Carolin ist eine von vielen hundert Frauen, Männern und Kindern, die beim Straßentheater mitmachen. Geschichtsstudentin aus Deutschland und eine der Verantwortlichen in Noahs Arche. Früher, weiß die Historikerin, waren die Wagen zweigeteilt, der Unterbau so eine Art Umkleide- und Requisitenkammer. Auf der Bühnenebene darüber wurde gespielt.
Wie Miriam sind viele der Akteure Fachleute, angehende Dramaturgen etwa, Regisseure, Theaterexperten oder Mittelalterforscher, die in den Mystery Plays ein Stück angewandte Wissenschaften sehen. Auch mancher Handwerker freut sich, beim Bau der mobilen Bühnen gelerntes Können zu beweisen. Ein Glücksfall auch ist die musikalische Gestaltung, sind die Stücke doch heute in das „Festival früher Musik“ eingebettet, das viele Dutzend Spezialisten nach York treibt. Besessene mit alten Instrumenten, die Musik so klingen lassen wie damals. Doch während der Sound im heutigen Theater die wichtigsten Szenen effektvoll unterstreicht, markierte die Bühnenmusik im Mittelalter nur Anfang und Ende jeder Aufführung, unterstrich allenfalls den Szenenwechsel. Pure Harmonien machten dem Betrachter klar, dass man jetzt im Himmel ist, schrille Dissonanzen wiesen den Weg zur Hölle.

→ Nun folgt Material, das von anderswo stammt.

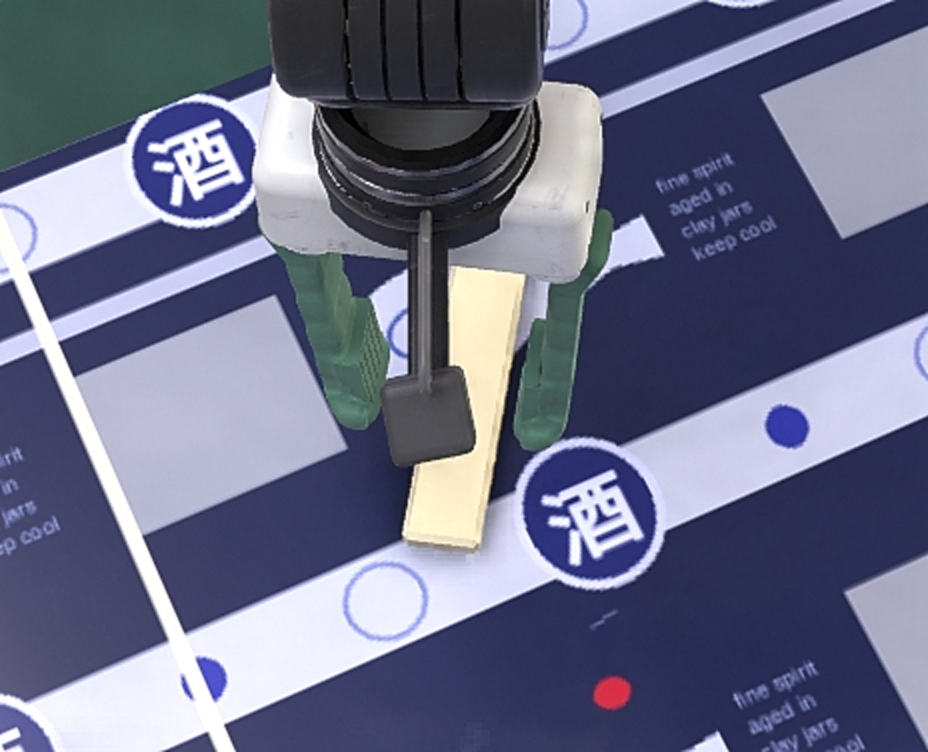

Bis zu 14 Stunden dauerten die Aufführungen früher, doch soviel Zeit nimmt man sich heute nicht mehr. Im Garten des Yorkshire Museums endet der biblische Reigen, stellen sich Gerechte und Verdammte dem Jüngsten Gericht. Zwei Paare, die äußerlich keinen Unterschied machen. Schließlich aber verdrückt sich das eine mit einem Geldkoffer unter den Zuschauern, bleibt das andere betend vor Gott, dem Weltenrichter, stehen. Yorks Mystery Plays sind zu Ende.

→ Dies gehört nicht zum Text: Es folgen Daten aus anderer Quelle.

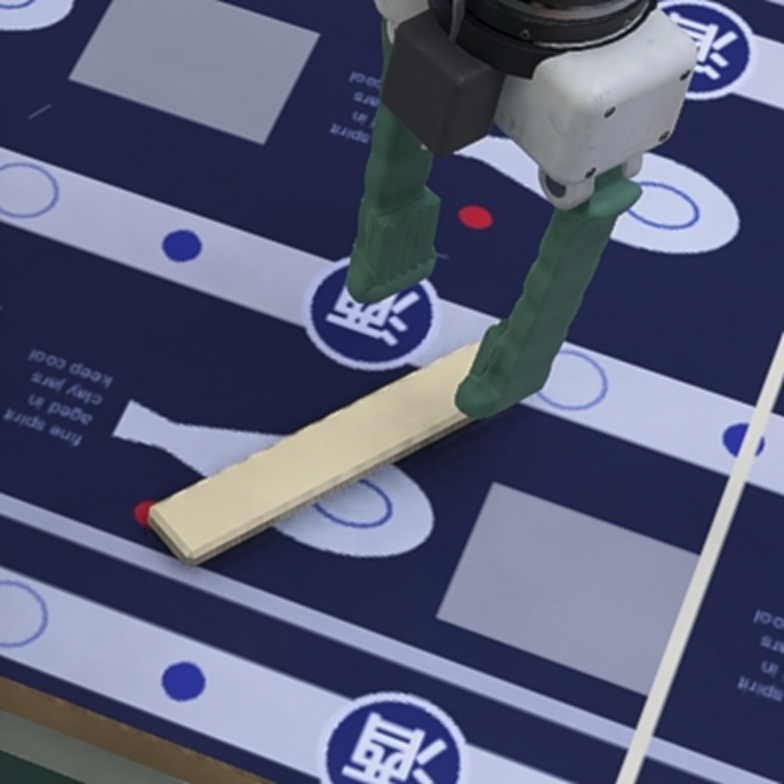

Die „Mystery Plays“ am 9., 12. und 16. September beginnen um 12 Uhr im Münsterhof (Dean‘s Garden) und enden gegen 18.30 Uhr in Yorkshires Museums Gardens. Dort auch stehen kostenpflichtige Tribünen, die Hörgenuss und gute Sicht garantieren. Auf dem Programm stehen zwölf Kurzdramen aus dem Gesamtzyklus, ein Dutzend Geschichten vom Fall der Engel bis zum Jüngsten Gericht. Information: www.yorkmysteryplays.org ;www.visityork.org.